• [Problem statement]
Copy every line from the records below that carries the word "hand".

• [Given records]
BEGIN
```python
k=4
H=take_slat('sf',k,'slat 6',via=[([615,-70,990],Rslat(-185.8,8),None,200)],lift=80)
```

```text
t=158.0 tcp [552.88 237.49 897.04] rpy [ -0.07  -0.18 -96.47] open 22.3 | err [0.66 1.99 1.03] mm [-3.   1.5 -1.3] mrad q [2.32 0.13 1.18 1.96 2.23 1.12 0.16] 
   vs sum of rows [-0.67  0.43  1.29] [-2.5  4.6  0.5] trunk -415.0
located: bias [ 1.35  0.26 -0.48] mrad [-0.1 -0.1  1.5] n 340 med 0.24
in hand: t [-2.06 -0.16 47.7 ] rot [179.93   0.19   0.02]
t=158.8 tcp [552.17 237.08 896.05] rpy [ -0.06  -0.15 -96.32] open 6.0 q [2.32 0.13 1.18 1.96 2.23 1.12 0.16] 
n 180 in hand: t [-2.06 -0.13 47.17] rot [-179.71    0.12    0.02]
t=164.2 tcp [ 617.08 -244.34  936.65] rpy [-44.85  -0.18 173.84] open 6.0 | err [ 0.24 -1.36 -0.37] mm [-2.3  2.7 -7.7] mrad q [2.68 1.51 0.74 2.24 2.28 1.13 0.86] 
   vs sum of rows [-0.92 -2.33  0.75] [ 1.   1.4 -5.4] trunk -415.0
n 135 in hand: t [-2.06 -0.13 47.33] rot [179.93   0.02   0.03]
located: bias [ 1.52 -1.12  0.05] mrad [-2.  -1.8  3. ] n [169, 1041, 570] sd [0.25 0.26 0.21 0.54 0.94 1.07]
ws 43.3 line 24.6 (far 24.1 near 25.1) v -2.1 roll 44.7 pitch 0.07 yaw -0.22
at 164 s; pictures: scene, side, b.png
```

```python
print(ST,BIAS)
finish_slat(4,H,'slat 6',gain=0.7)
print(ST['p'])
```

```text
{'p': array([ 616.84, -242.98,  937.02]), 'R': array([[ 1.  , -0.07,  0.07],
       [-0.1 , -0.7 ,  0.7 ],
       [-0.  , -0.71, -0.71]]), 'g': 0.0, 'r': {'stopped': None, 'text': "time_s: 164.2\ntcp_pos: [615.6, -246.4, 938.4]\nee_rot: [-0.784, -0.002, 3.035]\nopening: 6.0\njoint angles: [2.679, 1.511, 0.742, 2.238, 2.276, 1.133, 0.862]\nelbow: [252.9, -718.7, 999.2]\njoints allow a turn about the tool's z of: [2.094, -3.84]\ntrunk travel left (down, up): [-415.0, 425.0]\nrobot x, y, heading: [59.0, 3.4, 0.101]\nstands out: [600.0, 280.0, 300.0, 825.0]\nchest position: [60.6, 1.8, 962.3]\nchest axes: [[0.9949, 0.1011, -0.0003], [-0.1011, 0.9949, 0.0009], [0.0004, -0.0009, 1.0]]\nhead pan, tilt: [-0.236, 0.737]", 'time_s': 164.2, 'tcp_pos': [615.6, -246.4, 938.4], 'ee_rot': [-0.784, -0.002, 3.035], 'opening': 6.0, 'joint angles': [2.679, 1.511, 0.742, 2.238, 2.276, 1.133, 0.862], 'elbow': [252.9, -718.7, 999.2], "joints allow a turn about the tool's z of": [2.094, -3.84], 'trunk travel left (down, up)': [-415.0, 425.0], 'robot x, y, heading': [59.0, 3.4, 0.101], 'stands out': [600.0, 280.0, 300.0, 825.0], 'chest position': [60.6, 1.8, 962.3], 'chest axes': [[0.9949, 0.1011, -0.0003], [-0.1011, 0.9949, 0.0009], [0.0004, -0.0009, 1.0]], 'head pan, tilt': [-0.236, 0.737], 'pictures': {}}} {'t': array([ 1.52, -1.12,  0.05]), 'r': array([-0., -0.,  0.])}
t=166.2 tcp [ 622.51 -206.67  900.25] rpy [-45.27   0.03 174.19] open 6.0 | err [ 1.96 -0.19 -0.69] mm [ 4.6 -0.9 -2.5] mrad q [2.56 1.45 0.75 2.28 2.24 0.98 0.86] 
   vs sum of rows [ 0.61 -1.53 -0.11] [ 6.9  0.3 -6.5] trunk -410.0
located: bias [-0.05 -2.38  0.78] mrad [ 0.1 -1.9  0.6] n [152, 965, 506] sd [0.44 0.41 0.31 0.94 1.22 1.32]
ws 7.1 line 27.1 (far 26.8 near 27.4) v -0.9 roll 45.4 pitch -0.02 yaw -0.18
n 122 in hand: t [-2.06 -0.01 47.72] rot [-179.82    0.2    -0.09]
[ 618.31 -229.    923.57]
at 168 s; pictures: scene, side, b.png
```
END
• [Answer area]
in hand: t [-2.06 -0.16 47.7 ] rot [179.93   0.19   0.02]
n 180 in hand: t [-2.06 -0.13 47.17] rot [-179.71    0.12    0.02]
n 135 in hand: t [-2.06 -0.13 47.33] rot [179.93   0.02   0.03]
n 122 in hand: t [-2.06 -0.01 47.72] rot [-179.82    0.2    -0.09]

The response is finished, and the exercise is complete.